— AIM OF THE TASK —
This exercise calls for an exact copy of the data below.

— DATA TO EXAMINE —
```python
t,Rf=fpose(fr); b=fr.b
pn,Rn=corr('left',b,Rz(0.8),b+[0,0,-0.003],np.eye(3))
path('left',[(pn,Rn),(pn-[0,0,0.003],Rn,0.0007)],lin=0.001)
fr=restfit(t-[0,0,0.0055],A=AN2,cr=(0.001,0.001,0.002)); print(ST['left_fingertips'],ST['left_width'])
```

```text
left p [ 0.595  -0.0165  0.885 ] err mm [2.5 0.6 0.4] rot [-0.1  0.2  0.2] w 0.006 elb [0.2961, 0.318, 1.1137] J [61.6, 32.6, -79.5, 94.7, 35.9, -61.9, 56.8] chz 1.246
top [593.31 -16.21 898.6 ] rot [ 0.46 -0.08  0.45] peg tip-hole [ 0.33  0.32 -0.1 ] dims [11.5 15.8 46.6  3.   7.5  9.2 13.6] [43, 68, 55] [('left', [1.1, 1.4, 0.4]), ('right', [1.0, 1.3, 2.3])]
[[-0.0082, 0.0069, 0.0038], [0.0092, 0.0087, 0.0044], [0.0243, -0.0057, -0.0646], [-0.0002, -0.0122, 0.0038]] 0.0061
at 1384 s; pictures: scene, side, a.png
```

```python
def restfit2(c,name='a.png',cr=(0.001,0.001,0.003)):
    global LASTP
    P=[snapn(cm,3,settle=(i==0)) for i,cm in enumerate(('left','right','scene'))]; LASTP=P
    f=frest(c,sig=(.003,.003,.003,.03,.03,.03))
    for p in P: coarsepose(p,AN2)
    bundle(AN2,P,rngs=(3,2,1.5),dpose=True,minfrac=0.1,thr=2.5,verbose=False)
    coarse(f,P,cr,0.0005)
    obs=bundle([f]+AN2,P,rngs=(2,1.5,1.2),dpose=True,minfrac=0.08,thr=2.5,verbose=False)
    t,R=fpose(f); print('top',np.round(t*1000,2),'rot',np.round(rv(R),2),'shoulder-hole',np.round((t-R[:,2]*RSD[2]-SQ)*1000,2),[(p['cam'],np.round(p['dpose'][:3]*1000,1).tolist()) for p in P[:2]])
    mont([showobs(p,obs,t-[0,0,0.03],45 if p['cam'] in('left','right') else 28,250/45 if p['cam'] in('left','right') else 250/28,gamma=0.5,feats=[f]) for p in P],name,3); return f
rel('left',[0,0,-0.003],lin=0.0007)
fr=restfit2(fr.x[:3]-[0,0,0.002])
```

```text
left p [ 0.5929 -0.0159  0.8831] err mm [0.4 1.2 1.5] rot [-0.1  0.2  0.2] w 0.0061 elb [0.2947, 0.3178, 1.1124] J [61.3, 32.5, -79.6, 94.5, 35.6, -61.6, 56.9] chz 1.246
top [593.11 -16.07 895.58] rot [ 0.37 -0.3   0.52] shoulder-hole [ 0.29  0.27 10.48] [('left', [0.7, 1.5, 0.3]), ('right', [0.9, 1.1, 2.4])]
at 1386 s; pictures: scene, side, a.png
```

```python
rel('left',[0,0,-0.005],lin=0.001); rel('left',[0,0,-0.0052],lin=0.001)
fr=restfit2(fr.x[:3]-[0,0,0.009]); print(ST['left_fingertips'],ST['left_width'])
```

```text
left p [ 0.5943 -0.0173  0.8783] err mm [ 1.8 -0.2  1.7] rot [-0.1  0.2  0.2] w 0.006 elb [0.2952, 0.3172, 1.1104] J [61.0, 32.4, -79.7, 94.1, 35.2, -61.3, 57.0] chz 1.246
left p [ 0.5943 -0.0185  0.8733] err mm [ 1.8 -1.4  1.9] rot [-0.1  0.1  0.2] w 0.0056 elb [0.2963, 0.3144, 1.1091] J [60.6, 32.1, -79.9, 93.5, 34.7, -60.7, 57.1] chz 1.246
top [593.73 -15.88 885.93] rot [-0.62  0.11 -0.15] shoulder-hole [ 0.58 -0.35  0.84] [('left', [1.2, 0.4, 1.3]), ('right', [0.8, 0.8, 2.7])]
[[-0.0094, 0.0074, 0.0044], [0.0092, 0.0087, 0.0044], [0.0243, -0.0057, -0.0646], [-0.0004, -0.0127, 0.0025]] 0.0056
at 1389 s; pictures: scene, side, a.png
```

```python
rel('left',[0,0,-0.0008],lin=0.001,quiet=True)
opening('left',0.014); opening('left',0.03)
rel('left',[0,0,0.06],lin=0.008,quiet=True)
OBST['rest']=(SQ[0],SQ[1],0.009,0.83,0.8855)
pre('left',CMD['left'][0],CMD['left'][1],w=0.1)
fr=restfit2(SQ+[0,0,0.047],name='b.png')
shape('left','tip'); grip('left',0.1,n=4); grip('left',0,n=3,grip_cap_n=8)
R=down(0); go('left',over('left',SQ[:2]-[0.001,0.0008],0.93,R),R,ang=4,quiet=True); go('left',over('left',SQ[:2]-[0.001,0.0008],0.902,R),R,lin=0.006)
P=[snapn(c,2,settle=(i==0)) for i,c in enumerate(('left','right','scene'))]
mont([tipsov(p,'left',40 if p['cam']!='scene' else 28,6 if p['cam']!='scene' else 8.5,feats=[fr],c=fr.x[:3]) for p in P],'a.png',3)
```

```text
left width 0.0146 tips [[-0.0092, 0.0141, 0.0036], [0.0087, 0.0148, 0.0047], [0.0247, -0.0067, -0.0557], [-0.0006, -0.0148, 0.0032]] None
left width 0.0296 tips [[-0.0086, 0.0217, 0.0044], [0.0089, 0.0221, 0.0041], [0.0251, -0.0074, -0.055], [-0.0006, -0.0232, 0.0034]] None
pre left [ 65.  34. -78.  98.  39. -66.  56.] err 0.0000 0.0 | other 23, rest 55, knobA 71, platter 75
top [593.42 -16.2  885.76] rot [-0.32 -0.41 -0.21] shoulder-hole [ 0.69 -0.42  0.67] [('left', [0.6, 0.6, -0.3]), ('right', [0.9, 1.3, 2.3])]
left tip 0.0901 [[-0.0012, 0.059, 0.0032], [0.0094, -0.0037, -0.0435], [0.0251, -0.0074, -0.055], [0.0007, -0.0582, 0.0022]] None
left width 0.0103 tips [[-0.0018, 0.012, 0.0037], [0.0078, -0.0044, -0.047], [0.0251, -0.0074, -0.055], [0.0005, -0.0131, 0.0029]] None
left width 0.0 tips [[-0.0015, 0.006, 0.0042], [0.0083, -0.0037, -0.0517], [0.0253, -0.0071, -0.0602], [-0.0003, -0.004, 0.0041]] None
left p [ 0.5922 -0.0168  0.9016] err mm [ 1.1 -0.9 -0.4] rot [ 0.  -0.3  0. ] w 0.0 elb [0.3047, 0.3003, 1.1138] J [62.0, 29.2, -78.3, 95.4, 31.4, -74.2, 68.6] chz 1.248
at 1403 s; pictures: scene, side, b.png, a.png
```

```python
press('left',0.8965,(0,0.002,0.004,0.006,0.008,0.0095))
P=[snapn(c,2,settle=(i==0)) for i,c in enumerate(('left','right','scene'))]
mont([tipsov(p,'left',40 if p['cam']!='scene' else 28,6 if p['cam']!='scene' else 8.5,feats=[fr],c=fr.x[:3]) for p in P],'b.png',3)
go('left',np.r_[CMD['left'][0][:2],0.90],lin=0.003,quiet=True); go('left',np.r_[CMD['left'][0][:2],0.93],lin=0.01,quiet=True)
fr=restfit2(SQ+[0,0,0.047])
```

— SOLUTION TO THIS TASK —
```python
t,Rf=fpose(fr); b=fr.b
pn,Rn=corr('left',b,Rz(0.8),b+[0,0,-0.003],np.eye(3))
path('left',[(pn,Rn),(pn-[0,0,0.003],Rn,0.0007)],lin=0.001)
fr=restfit(t-[0,0,0.0055],A=AN2,cr=(0.001,0.001,0.002)); print(ST['left_fingertips'],ST['left_width'])
```

```text
left p [ 0.595  -0.0165  0.885 ] err mm [2.5 0.6 0.4] rot [-0.1  0.2  0.2] w 0.006 elb [0.2961, 0.318, 1.1137] J [61.6, 32.6, -79.5, 94.7, 35.9, -61.9, 56.8] chz 1.246
top [593.31 -16.21 898.6 ] rot [ 0.46 -0.08  0.45] peg tip-hole [ 0.33  0.32 -0.1 ] dims [11.5 15.8 46.6  3.   7.5  9.2 13.6] [43, 68, 55] [('left', [1.1, 1.4, 0.4]), ('right', [1.0, 1.3, 2.3])]
[[-0.0082, 0.0069, 0.0038], [0.0092, 0.0087, 0.0044], [0.0243, -0.0057, -0.0646], [-0.0002, -0.0122, 0.0038]] 0.0061
at 1384 s; pictures: scene, side, a.png
```

```python
def restfit2(c,name='a.png',cr=(0.001,0.001,0.003)):
    global LASTP
    P=[snapn(cm,3,settle=(i==0)) for i,cm in enumerate(('left','right','scene'))]; LASTP=P
    f=frest(c,sig=(.003,.003,.003,.03,.03,.03))
    for p in P: coarsepose(p,AN2)
    bundle(AN2,P,rngs=(3,2,1.5),dpose=True,minfrac=0.1,thr=2.5,verbose=False)
    coarse(f,P,cr,0.0005)
    obs=bundle([f]+AN2,P,rngs=(2,1.5,1.2),dpose=True,minfrac=0.08,thr=2.5,verbose=False)
    t,R=fpose(f); print('top',np.round(t*1000,2),'rot',np.round(rv(R),2),'shoulder-hole',np.round((t-R[:,2]*RSD[2]-SQ)*1000,2),[(p['cam'],np.round(p['dpose'][:3]*1000,1).tolist()) for p in P[:2]])
    mont([showobs(p,obs,t-[0,0,0.03],45 if p['cam'] in('left','right') else 28,250/45 if p['cam'] in('left','right') else 250/28,gamma=0.5,feats=[f]) for p in P],name,3); return f
rel('left',[0,0,-0.003],lin=0.0007)
fr=restfit2(fr.x[:3]-[0,0,0.002])
```

```text
left p [ 0.5929 -0.0159  0.8831] err mm [0.4 1.2 1.5] rot [-0.1  0.2  0.2] w 0.0061 elb [0.2947, 0.3178, 1.1124] J [61.3, 32.5, -79.6, 94.5, 35.6, -61.6, 56.9] chz 1.246
top [593.11 -16.07 895.58] rot [ 0.37 -0.3   0.52] shoulder-hole [ 0.29  0.27 10.48] [('left', [0.7, 1.5, 0.3]), ('right', [0.9, 1.1, 2.4])]
at 1386 s; pictures: scene, side, a.png
```

```python
rel('left',[0,0,-0.005],lin=0.001); rel('left',[0,0,-0.0052],lin=0.001)
fr=restfit2(fr.x[:3]-[0,0,0.009]); print(ST['left_fingertips'],ST['left_width'])
```

```text
left p [ 0.5943 -0.0173  0.8783] err mm [ 1.8 -0.2  1.7] rot [-0.1  0.2  0.2] w 0.006 elb [0.2952, 0.3172, 1.1104] J [61.0, 32.4, -79.7, 94.1, 35.2, -61.3, 57.0] chz 1.246
left p [ 0.5943 -0.0185  0.8733] err mm [ 1.8 -1.4  1.9] rot [-0.1  0.1  0.2] w 0.0056 elb [0.2963, 0.3144, 1.1091] J [60.6, 32.1, -79.9, 93.5, 34.7, -60.7, 57.1] chz 1.246
top [593.73 -15.88 885.93] rot [-0.62  0.11 -0.15] shoulder-hole [ 0.58 -0.35  0.84] [('left', [1.2, 0.4, 1.3]), ('right', [0.8, 0.8, 2.7])]
[[-0.0094, 0.0074, 0.0044], [0.0092, 0.0087, 0.0044], [0.0243, -0.0057, -0.0646], [-0.0004, -0.0127, 0.0025]] 0.0056
at 1389 s; pictures: scene, side, a.png
```

```python
rel('left',[0,0,-0.0008],lin=0.001,quiet=True)
opening('left',0.014); opening('left',0.03)
rel('left',[0,0,0.06],lin=0.008,quiet=True)
OBST['rest']=(SQ[0],SQ[1],0.009,0.83,0.8855)
pre('left',CMD['left'][0],CMD['left'][1],w=0.1)
fr=restfit2(SQ+[0,0,0.047],name='b.png')
shape('left','tip'); grip('left',0.1,n=4); grip('left',0,n=3,grip_cap_n=8)
R=down(0); go('left',over('left',SQ[:2]-[0.001,0.0008],0.93,R),R,ang=4,quiet=True); go('left',over('left',SQ[:2]-[0.001,0.0008],0.902,R),R,lin=0.006)
P=[snapn(c,2,settle=(i==0)) for i,c in enumerate(('left','right','scene'))]
mont([tipsov(p,'left',40 if p['cam']!='scene' else 28,6 if p['cam']!='scene' else 8.5,feats=[fr],c=fr.x[:3]) for p in P],'a.png',3)
```

```text
left width 0.0146 tips [[-0.0092, 0.0141, 0.0036], [0.0087, 0.0148, 0.0047], [0.0247, -0.0067, -0.0557], [-0.0006, -0.0148, 0.0032]] None
left width 0.0296 tips [[-0.0086, 0.0217, 0.0044], [0.0089, 0.0221, 0.0041], [0.0251, -0.0074, -0.055], [-0.0006, -0.0232, 0.0034]] None
pre left [ 65.  34. -78.  98.  39. -66.  56.] err 0.0000 0.0 | other 23, rest 55, knobA 71, platter 75
top [593.42 -16.2  885.76] rot [-0.32 -0.41 -0.21] shoulder-hole [ 0.69 -0.42  0.67] [('left', [0.6, 0.6, -0.3]), ('right', [0.9, 1.3, 2.3])]
left tip 0.0901 [[-0.0012, 0.059, 0.0032], [0.0094, -0.0037, -0.0435], [0.0251, -0.0074, -0.055], [0.0007, -0.0582, 0.0022]] None
left width 0.0103 tips [[-0.0018, 0.012, 0.0037], [0.0078, -0.0044, -0.047], [0.0251, -0.0074, -0.055], [0.0005, -0.0131, 0.0029]] None
left width 0.0 tips [[-0.0015, 0.006, 0.0042], [0.0083, -0.0037, -0.0517], [0.0253, -0.0071, -0.0602], [-0.0003, -0.004, 0.0041]] None
left p [ 0.5922 -0.0168  0.9016] err mm [ 1.1 -0.9 -0.4] rot [ 0.  -0.3  0. ] w 0.0 elb [0.3047, 0.3003, 1.1138] J [62.0, 29.2, -78.3, 95.4, 31.4, -74.2, 68.6] chz 1.248
at 1403 s; pictures: scene, side, b.png, a.png
```

```python
press('left',0.8965,(0,0.002,0.004,0.006,0.008,0.0095))
P=[snapn(c,2,settle=(i==0)) for i,c in enumerate(('left','right','scene'))]
mont([tipsov(p,'left',40 if p['cam']!='scene' else 28,6 if p['cam']!='scene' else 8.5,feats=[fr],c=fr.x[:3]) for p in P],'b.png',3)
go('left',np.r_[CMD['left'][0][:2],0.90],lin=0.003,quiet=True); go('left',np.r_[CMD['left'][0][:2],0.93],lin=0.01,quiet=True)
fr=restfit2(SQ+[0,0,0.047])
```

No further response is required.